Plaintiff's argument in support of his underlying challenge to the Commissioner's decision alleged, inter alia, that the ALJ erred in relying on the testimony of the vocational expert (“VE”) that a significant number of jobs existed in the national economy which Plaintiff could perform. (Dkt. No. 9 at 16-17.) More specifically, Plaintiff argued that the position of document preparer is obsolete and the other two positions listed by the VE-food and beverage order clerk and charge account clerk-did not establish the existence of jobs in significant numbers in the national economy. (Id.) The Commissioner countered that the case cited by Plaintiff in support of his assertion that the position of document preparer is obsolete (Sena v. Berryhill, 17-CV-0912, 2018 WL 3854771, at *16 (D. Conn. Aug. 14, 2018)) did not find that the position was obsolete, and instead merely held that the position was performed differently but even in its newer version, the document preparer position was sill performed at the sedentary exertional level. (Dkt.

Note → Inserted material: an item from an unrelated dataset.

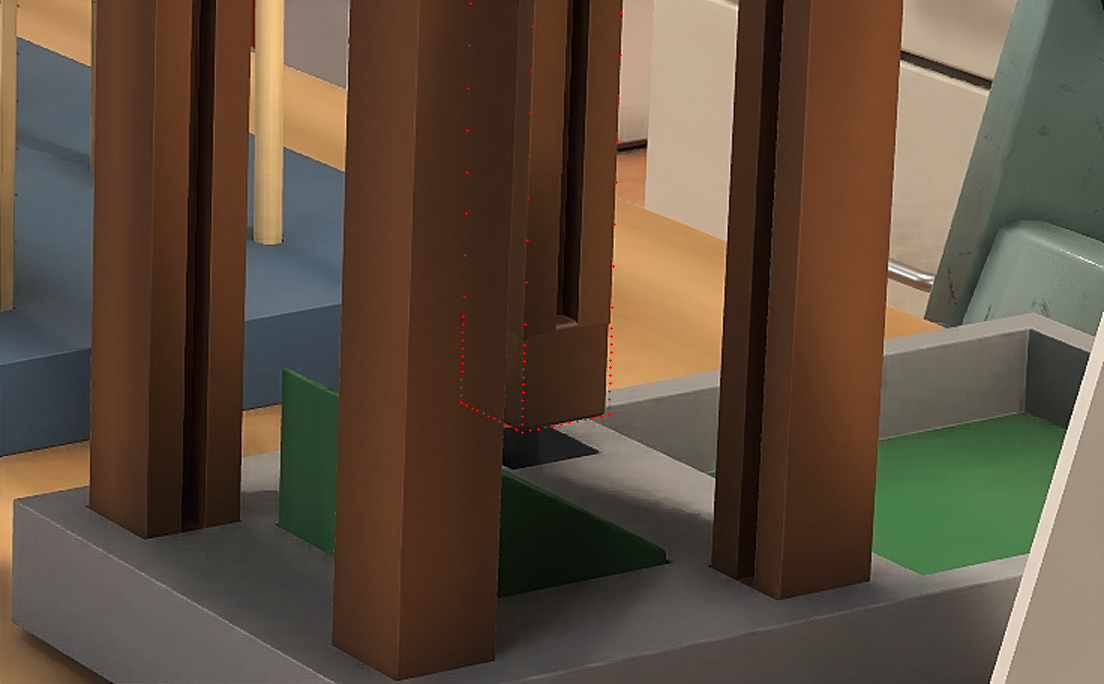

No. 13 at 25-26.)
As my decision reflects, this was a close case, and the issue presented was one in which reasonable minds could differ. That is reflected by the following excerpt from my decision, which granted Plaintiff judgment on the pleadings:
However, it must be noted that neither the ALJ nor Plaintiff's counsel questioned the VE on the reliability of his job figures during his testimony, despite the availability of cross-examination. (T. 105-108.) Defendant thus argues that the ALJ could reasonably rely on the VE's testimony as presented during the hearing, and had no duty to further develop the record regarding the number of available positions, because plaintiff failed to object or otherwise challenge the VE's testimony on this point. Indeed, in certain cases, courts have accepted this argument and rejected a request for remand.
However, this court notes that in Zacharopoulos, the most analogous case, the ALJ had already identified substantial evidence that the plaintiff could
perform their prior work, and only reached an “alternative holding” that the individual could also perform the document preparer position, so remand was unnecessary. In this case, the ALJ found that Plaintiff could not perform his prior employment, and the almost certainly obsolete document preparer position is the only representative position that the VE testimony suggested was available in anything close to a significant number of jobs.(Dkt. No. 14 at 24-25 [internal citations omitted].) In light of this finding, I specifically remanded the matter, not having found persuasive evidence of disability, without a directed finding of disability to determine whether there are jobs that exist in significant numbers that Plaintiff can perform.
In addition, as Defendant argues in her opposition to Plaintiff's pending motion, the two cases I primarily relied upon-within the Second Circuit-in concluding that the document preparer position was obsolete were decided after Defendant filed her responsive brief on January 22, 2021. (Dkt. No. 17 at 4-5 [citing Zacharopoulos v. Saul, 19-CV-5075, 2021 WL 235630, at *8 (E.D.N.Y. Jan. 25, 2021); Kiiroja v. Comm'r of Soc. Sec., 20-CV-0078, 2021 WL 934100, at *1-2 (E.D.N.Y. Mar. 11, 2021)).
Based on the foregoing, I conclude that the government's position in this matter was substantially justified, and that Plaintiff is therefore ineligible for the EAJA fee award sought now.
ACCORDINGLY, it is
ORDERED that Plaintiff's application for an award of attorneys' fees under the EAJA (Dkt. No. 16) is DENIED in all respects.